Cela a donné une adolescence nourrie aux entrechats mais aussi à Boris Vian et Dino Buzzati, dont elle se remémore une “nouvelle sur un ascenseur qui n’en finit pas de descendre, comme une métaphore de l’enfer”. Après le bac, elle envisage l’École de ballet du Canada à Toronto, mais une évidence surgit : cette vie, au fond, ne lui correspond pas. “J’ai compris que j’étais assez bonne pour être prise, mais pas assez pour continuer dans cette école.” La rupture est consommée. Ce corps ne dansera plus tous les jours. 

 

Au cinéma, nous sommes choisis pour nos identités. Si quelqu’un d’autre est pris, je me dis que le film en a besoin." Nadia Tereszkiewicz

 

Rentrée en France, la jeune femme débute un parcours de classes préparatoires littéraires et tente même Normale Sup’, ratée de peu, avant de se diriger vers la “classe libre” du prestigieux Cours Florent. “J’avais découvert le théâtre en hypokhâgne, c’est devenu une passion. Tchekhov, notamment, m’a connectée à une envie de vivre des choses que j’avais l’impression de ne pas avoir vécues. J’ai voulu tenter ma chance en tant qu’actrice.” 

 

Celle qui avait déjà joué dans le premier film de Stéphanie Di Giusto – future réalisatrice de Rosalie – en tant que danseuse, s’autorise à rêver davantage. Après quelques rôles secondaires, la série Possessions, création originale de Canal + en 2020, lui ouvre des portes.

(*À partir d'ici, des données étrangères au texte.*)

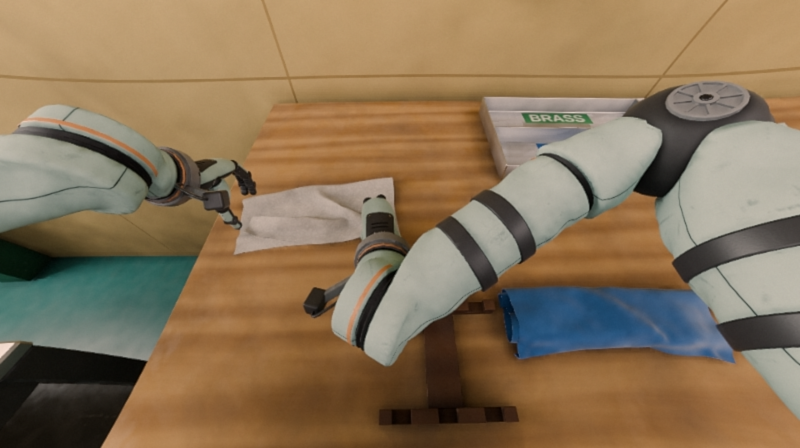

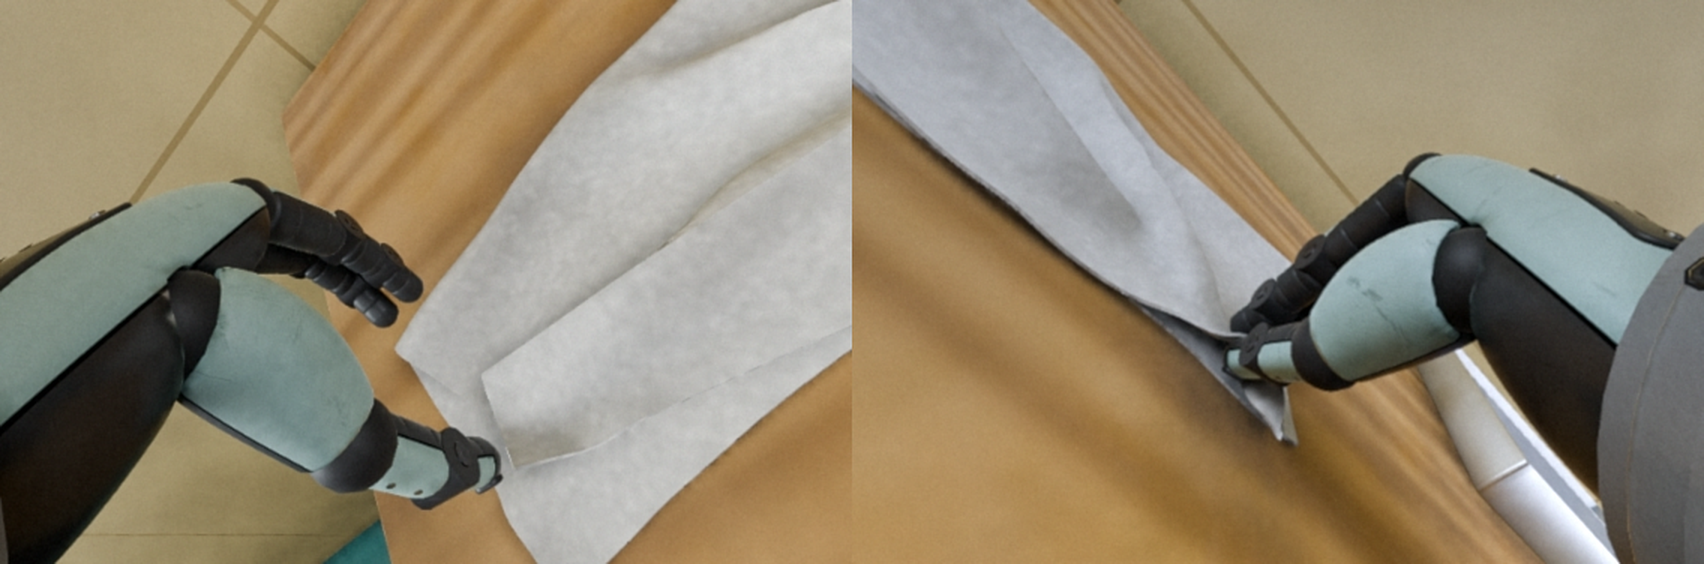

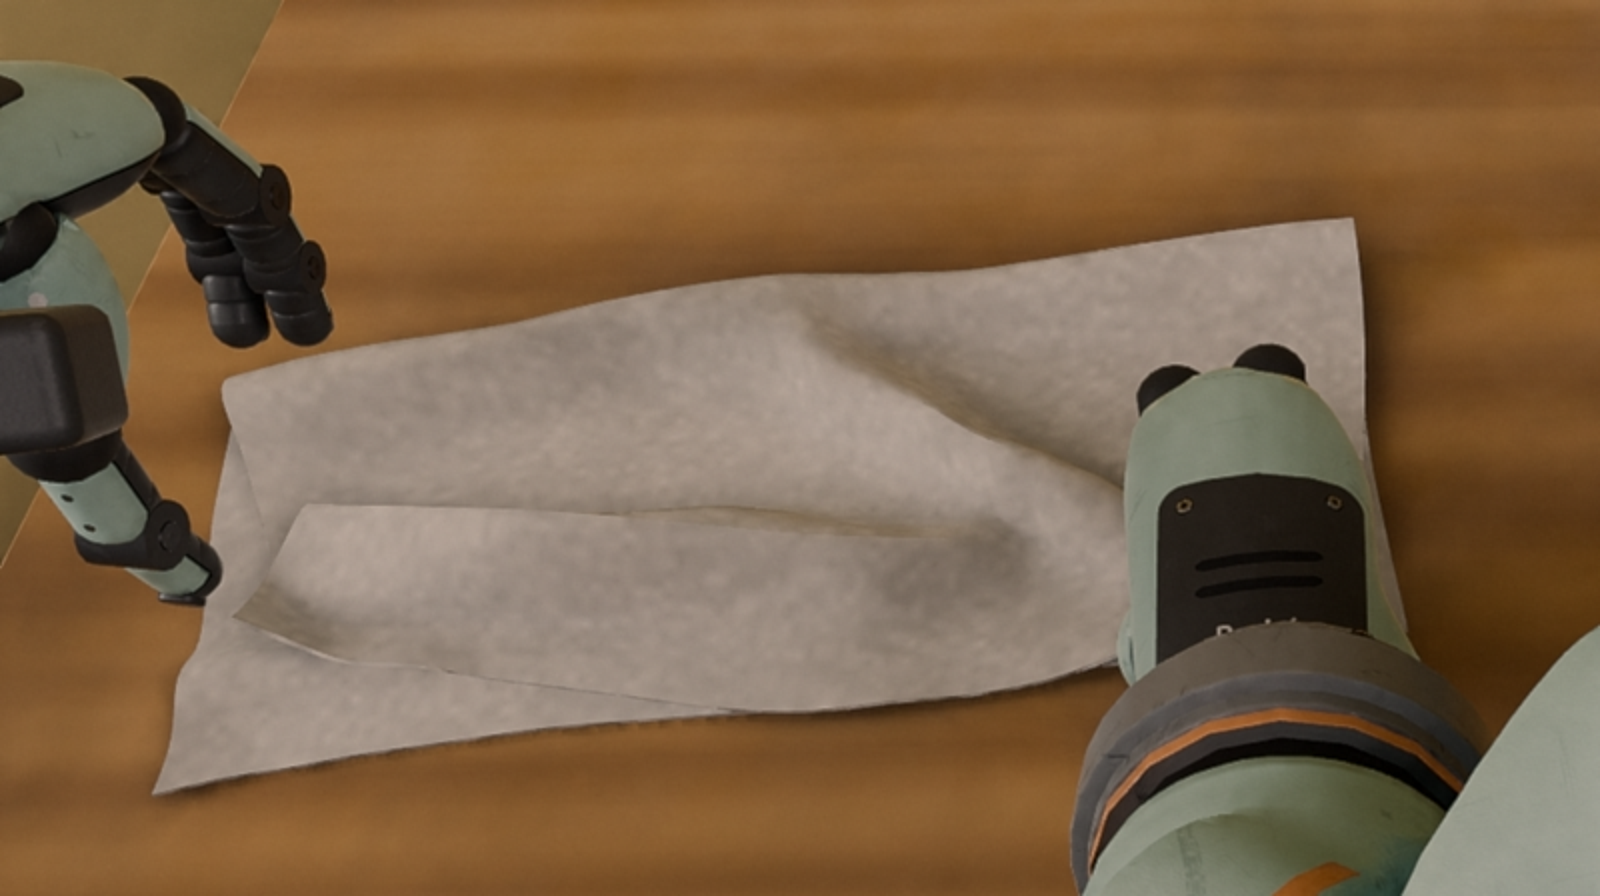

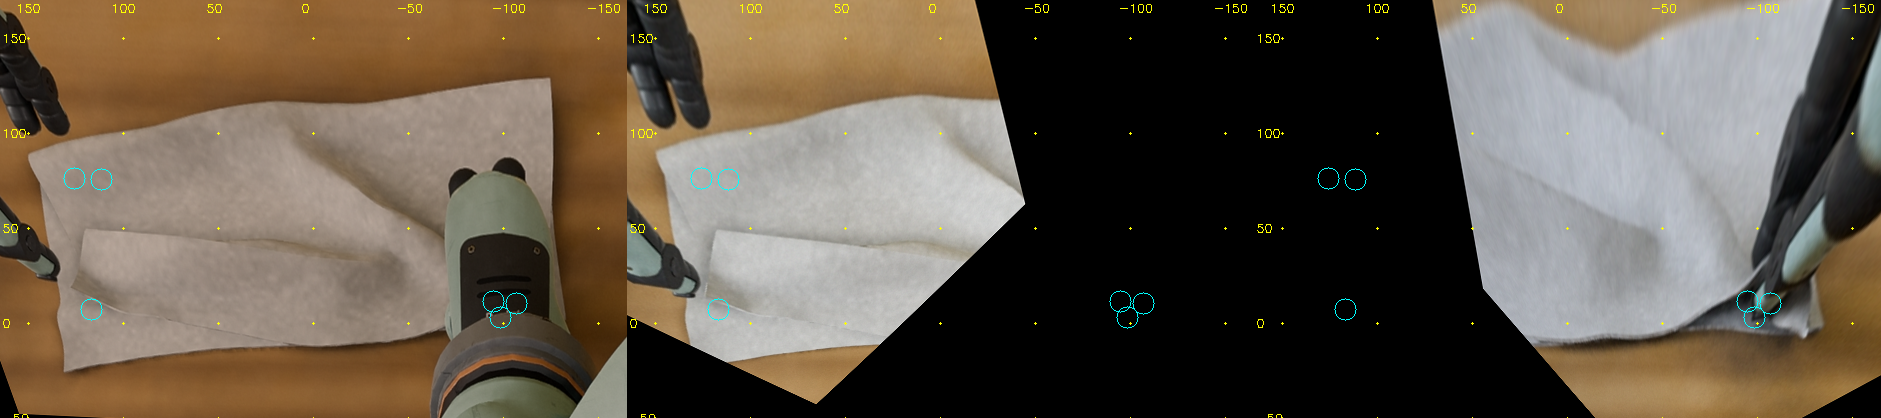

Nadia Tereszkiewicz © Luc Braquet.

Une jeune actrice au jeu captivant

 

Une fois remarquée, elle ne s’arrêtera plus. La découverte des plateaux a provoqué en elle un choc. “Quand j’ai commencé le cinéma, un truc s’est débloqué dans ma tête. Je ne pouvais plus me comparer aux autres, contrairement à ce que j’avais connu avec la danse, où nous étions constamment jugés. Au cinéma, nous sommes choisis pour nos identités. Si quelqu’un d’autre est pris, je me dis que le film en a besoin.” 

 

On objecte que beaucoup d’actrices ont pu, au contraire, se sentir minorées par les jugements, les regards torves, les manipulations diverses de plus en plus dénoncées, ce qui permet à Nadia Tereszkiewicz de préciser son sentiment. “Évidemment, je ne suis pas en train de dire que dans le cinéma tout va bien ! Je parle de mon expérience personnelle. En ce qui me concerne, le cinéma est arrivé alors que j’avais connu la danse, qui est un monde violent et magnifique. Même si j’ai arrêté sans regret, ma source émotionnelle reste associée à la danse. Je considère Pina Bausch comme ma plus grande inspiration. Tous arts confondus, Café Müller [chorégraphie créée en 1978], c’est pour moi la plus belle œuvre qui existe. Quand j’avais 5 ou 6 ans, mon père m’a emmenée la voir. Pour la première fois, je le voyais pleurer. Je ne comprenais pas pourquoi. J’ai souvent revu Café Müller, et un jour j’ai compris. Je suis dévastée par l’œuvre de Pina.” 

 

On comprend mieux d’où vient l’émotion que transmet Nadia Tereszkiewicz, y compris dans les comédies. Chez elle, rien ne se fait sans penser et sans éprouver. À 27 ans, elle a tout pour régner. Au point de se donner sans compter au cinéma ? “Je parle d’abandon, mais j’ai des limites, celles de la santé physique et mentale. Je peux prendre cinq kilos pour un film, mais je n’en prendrai pas vingt. Je n’irai pas dans des rapports toxiques. J’ai la chance d’appartenir à une génération où les choses changent.

 

 

Rosalie (2024) de Stéphanie Di Giusto, avec Benoît Magimel et Nadia Tereszkiewicz, au cinéma le 10 avril 2024.